= Savannah Women of Vision =

Investiture honoring women from Savannah, Georgia, U.S.

The Savannah Women of Vision investiture, created by Savannah College of Art and Design (SCAD) President and Founder Paula Wallace, commemorates women of notable altruistic and intellectual achievement from Savannah, Georgia. The first induction was in 2016 at SCAD Arnold Hall, and has continued biennially.

==About the investiture==
The origins of the Savannah Women of Vision investiture can be traced to the proscenium in the university's historic Arnold Hall, anchored by a New Deal-era mural that depicts Savannah's historical leaders: Button Gwinnett, Nathanael Greene, George Whitefield, and Casimir Pulaski, among others. Wallace noticed the omission of women in this visual depiction of the notable citizens of Savannah. As Wallace explains, "Savannah as we know it rests on the triumphs of its women — mothers, entrepreneurs, authors, patriots, philanthropists. I created the Savannah Women of Vision investiture to illuminate trailblazers and their transcendent work, keeping their names and deeds not only in our hearts but publicly acclaimed.

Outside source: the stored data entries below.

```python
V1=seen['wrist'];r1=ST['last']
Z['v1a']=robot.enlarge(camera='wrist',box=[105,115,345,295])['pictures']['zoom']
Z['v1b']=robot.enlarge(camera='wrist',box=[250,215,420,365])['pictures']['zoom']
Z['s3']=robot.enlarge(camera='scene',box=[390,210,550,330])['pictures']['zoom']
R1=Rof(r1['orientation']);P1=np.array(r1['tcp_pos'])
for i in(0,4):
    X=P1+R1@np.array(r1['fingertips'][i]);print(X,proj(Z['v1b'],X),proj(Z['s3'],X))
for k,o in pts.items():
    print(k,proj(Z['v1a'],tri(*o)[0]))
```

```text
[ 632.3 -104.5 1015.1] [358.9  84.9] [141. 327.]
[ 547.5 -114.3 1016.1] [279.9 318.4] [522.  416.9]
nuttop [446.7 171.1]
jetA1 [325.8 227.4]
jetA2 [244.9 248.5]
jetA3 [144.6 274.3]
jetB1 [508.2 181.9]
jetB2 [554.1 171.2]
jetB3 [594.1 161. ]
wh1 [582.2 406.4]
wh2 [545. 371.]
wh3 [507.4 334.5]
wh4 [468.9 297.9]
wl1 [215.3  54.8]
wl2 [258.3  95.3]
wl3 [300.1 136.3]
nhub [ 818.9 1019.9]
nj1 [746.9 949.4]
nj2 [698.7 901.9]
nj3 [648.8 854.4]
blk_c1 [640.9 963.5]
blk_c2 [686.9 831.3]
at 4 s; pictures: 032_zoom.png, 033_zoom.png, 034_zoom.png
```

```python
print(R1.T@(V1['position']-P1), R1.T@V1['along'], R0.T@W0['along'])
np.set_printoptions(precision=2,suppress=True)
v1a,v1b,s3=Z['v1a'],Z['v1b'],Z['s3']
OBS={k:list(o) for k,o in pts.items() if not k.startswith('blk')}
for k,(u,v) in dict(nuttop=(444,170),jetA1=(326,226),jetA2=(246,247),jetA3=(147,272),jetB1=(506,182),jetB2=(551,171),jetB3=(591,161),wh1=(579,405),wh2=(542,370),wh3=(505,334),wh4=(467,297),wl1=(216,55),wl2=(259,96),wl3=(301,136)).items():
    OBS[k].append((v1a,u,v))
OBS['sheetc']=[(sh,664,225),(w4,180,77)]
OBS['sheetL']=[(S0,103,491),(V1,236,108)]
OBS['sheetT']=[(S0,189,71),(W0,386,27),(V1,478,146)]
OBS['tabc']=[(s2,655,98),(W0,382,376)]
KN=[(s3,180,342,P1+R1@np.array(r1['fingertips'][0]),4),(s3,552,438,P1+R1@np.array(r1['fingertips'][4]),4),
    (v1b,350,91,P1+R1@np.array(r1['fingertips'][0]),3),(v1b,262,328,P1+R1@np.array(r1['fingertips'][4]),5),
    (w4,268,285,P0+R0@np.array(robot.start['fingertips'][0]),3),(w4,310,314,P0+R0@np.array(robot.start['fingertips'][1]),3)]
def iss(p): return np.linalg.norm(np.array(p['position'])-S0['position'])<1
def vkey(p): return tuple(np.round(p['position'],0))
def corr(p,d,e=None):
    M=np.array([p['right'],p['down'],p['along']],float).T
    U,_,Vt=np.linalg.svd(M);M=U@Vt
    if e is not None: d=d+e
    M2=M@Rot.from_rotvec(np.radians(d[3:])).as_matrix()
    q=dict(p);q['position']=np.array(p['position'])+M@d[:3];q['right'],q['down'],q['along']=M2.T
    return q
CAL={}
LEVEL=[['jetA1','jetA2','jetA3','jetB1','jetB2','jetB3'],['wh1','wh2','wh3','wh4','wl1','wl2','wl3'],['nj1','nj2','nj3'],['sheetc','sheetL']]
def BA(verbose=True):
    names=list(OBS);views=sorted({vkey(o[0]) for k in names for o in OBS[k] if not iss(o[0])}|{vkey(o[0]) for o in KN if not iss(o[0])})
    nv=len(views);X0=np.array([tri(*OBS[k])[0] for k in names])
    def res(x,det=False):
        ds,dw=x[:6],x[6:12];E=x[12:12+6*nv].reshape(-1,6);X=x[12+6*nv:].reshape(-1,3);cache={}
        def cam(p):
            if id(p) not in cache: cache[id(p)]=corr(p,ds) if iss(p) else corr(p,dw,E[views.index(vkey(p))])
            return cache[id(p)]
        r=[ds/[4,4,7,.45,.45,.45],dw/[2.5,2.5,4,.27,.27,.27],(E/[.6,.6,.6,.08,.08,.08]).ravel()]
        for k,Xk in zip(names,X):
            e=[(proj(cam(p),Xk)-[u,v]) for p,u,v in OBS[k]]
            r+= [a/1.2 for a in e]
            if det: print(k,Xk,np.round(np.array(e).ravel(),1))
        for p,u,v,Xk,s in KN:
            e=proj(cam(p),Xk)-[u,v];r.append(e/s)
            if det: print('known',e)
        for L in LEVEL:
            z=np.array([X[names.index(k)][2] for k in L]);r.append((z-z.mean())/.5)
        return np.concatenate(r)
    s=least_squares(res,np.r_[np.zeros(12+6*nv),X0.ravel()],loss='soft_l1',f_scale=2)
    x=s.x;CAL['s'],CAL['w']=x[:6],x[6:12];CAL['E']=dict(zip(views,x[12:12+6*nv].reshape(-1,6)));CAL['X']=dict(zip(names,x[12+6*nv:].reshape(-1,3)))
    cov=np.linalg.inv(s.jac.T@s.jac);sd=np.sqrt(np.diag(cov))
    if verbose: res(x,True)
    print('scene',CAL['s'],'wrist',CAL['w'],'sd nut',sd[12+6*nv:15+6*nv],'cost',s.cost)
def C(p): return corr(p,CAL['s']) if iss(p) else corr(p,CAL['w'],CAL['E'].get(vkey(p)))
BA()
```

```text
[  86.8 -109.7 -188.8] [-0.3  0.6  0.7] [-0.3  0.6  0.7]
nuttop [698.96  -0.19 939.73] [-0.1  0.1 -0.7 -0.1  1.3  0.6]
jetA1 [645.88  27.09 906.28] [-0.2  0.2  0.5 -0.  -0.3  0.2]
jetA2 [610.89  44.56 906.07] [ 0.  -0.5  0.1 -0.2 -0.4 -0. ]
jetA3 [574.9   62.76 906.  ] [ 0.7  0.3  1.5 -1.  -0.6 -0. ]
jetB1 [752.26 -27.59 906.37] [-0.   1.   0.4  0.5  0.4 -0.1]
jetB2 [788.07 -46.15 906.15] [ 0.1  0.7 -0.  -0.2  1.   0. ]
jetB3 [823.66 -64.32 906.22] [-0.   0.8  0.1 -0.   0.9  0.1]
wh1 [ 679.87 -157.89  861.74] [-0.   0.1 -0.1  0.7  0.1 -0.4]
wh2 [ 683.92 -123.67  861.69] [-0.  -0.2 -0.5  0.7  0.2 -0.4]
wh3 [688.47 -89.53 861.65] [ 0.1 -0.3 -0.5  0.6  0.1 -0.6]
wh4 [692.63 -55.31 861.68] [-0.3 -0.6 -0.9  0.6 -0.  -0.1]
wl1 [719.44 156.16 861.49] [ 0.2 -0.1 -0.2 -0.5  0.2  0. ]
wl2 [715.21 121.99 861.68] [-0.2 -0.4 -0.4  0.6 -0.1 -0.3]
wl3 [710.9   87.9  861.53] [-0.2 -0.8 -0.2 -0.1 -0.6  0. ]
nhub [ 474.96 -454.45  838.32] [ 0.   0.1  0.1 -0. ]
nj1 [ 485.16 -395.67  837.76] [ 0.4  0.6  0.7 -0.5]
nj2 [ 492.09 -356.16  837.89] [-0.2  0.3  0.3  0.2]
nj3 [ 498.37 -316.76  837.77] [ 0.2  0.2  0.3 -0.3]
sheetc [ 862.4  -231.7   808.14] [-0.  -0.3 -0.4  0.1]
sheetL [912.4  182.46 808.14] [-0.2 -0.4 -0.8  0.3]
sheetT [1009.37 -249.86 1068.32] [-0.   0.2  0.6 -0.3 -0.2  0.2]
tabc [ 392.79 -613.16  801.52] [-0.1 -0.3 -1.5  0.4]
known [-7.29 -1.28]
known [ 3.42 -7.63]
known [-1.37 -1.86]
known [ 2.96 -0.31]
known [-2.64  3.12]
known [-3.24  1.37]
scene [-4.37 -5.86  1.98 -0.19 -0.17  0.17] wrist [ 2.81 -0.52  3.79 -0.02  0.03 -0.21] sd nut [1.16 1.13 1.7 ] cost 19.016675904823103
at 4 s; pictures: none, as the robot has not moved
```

These are our heroines."

==Inductees ==

Savannah Women of Vision
| Name | Image | Birth–Death | Year | Area of achievement | Ref(s) |
|---|---|---|---|---|---|
| Sarah Mills Hodge |  | (1875–1962) | 2022 | aka Sarah Wilson Hodge - Community service |  |
| Linda J. Evans |  |  | 2022 | Established the first Medical and Natural Sciences Career Academy for high school students in the Southfield Public Schools system |  |
| Gale Singer |  |  | 2022 | Founder and president of Circa Lighting |  |
| Joyce M. Roche |  | (1947–) | 2022 | Former President/CEO, Girls Inc |  |
| Clermont Huger Lee |  | (1914–2006) | 2020 | Landscape Architect |  |
| Suzanne Shank |  | (1952–) | 2020 | Entrepreneur, Investment Banker |  |
| Miriam Center |  | (1926–) | 2018 | Real Estate Agent, Civil Leader |  |
| Edna Jackson |  | (1944–) | 2018 | Two Term Mayor of Savannah |  |
| Mary Lane Morrison |  | (1907–1994) | 2018 | Archivist |  |
| Fredericka Washington |  | (1903–1994) | 2018 | Actress, Civil Rights Leader |  |
| Sema Wilkes |  | (1907–2002) | 2018 | Restaurateur |  |
| Emma Morel Adler |  | (1930–2020) | 2016 | Civil Leader |  |
| Mother Mathilda Beasley |  | (1832–1903) | 2016 | Georgia's first African-American nun |  |
| Mary Musgrove Matthews Bosomworth |  | (ca. 1700–ca. 1765) | 2016 | pivotal interpreter, negotiator, and cultural liaison between the English colonists and the local indigenous Americans |  |
| Alice Andrews Jepson |  | (1942–) | 2016 | Civic Leader |  |
| Nancy N. Lewis |  | (1927–2019) | 2016 | Civic Leader |  |
| Juliette Gordon Low |  | (1860–1927) | 2016 | Founder of Girl Scouts of the USA |  |
| Abigail Minis |  | (1701–1794) | 2016 | mother of Savannah's Jewish community |  |
| Flannery O'Connor |  | (1925–1964) | 2016 | Author |  |
| Leah Ward Sears |  | (1955–) | 2016 | Former chief justice of the Supreme Court of Georgia |  |
| Frances Wong |  | (1940–2010) | 2016 | Educator |  |

==About the reliefs==
To commemorate the Savannah Women of Vision and their impact on the community, SCAD commissioned alumnus Michael Porten to create large relief portraits of the honorees. Although the portraits are executed in classic bas-relief — a style of portraiture perfected by the ancient Greeks — Porten uses advanced tools and software to render each woman's visage in sculpture, infusing a classic medium with modern technology. The gilded finish holds meaning, as gold traditionally represents generosity and compassion.